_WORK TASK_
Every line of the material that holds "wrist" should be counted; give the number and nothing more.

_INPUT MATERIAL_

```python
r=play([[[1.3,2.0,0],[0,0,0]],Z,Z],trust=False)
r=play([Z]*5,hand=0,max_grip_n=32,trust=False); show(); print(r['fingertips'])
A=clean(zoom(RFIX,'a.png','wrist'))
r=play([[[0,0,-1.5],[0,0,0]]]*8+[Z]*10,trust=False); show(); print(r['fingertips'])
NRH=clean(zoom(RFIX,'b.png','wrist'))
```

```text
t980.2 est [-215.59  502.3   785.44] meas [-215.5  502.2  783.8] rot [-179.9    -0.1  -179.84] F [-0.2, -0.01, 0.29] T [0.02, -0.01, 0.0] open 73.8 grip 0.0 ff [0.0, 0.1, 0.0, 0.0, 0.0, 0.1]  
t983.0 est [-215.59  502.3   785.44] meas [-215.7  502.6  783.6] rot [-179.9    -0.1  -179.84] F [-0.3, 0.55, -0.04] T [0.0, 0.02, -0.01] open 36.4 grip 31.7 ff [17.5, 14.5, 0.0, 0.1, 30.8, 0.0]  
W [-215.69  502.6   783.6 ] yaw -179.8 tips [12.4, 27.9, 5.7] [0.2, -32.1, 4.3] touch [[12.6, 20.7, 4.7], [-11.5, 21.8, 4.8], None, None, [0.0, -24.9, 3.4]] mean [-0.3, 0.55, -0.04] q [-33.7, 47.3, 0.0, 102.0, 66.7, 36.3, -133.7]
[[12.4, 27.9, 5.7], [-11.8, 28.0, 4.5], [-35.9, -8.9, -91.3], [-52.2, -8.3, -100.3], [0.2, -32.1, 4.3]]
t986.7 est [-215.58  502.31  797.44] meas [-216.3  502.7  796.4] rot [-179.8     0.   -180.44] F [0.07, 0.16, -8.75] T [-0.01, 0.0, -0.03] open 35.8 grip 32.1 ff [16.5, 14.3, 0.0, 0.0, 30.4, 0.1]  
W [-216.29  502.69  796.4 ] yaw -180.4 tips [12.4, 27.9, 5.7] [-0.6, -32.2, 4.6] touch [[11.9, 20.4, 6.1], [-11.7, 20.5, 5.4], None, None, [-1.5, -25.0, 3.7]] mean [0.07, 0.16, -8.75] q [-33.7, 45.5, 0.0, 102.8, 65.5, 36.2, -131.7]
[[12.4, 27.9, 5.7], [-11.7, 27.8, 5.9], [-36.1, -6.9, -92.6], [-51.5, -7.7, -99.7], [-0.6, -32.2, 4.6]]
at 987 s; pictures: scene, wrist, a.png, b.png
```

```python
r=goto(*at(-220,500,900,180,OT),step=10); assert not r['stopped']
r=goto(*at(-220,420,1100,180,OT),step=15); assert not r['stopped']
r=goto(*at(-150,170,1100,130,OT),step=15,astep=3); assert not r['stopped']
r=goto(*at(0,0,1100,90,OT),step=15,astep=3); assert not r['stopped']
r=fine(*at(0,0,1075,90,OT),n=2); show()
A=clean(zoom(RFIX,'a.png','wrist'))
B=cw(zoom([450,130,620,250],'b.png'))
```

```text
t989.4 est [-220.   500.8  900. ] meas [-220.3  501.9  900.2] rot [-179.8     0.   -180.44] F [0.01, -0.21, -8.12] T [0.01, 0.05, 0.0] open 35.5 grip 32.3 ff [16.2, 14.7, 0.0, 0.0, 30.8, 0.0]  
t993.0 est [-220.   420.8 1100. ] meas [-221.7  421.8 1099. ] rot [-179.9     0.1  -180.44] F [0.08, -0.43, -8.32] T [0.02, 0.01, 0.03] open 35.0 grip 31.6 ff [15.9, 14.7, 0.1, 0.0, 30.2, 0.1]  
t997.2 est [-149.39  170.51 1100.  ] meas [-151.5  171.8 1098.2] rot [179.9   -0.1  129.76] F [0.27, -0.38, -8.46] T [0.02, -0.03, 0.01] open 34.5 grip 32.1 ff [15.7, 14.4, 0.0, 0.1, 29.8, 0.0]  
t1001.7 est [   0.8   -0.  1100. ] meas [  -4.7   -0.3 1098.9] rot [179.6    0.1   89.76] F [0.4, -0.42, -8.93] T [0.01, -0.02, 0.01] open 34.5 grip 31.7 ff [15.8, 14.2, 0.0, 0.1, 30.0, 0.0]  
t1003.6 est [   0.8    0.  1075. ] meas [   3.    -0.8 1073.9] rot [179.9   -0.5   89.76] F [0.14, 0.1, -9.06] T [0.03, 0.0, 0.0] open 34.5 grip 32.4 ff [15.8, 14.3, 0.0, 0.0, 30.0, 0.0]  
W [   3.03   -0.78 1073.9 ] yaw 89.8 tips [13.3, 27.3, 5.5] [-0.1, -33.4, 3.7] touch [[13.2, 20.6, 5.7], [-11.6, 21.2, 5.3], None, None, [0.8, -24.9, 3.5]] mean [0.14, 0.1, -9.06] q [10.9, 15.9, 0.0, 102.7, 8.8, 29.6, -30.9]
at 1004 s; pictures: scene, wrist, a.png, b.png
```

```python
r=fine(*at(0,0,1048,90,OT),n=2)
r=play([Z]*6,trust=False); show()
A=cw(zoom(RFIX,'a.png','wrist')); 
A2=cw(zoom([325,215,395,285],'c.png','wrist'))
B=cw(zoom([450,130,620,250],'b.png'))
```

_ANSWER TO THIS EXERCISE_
7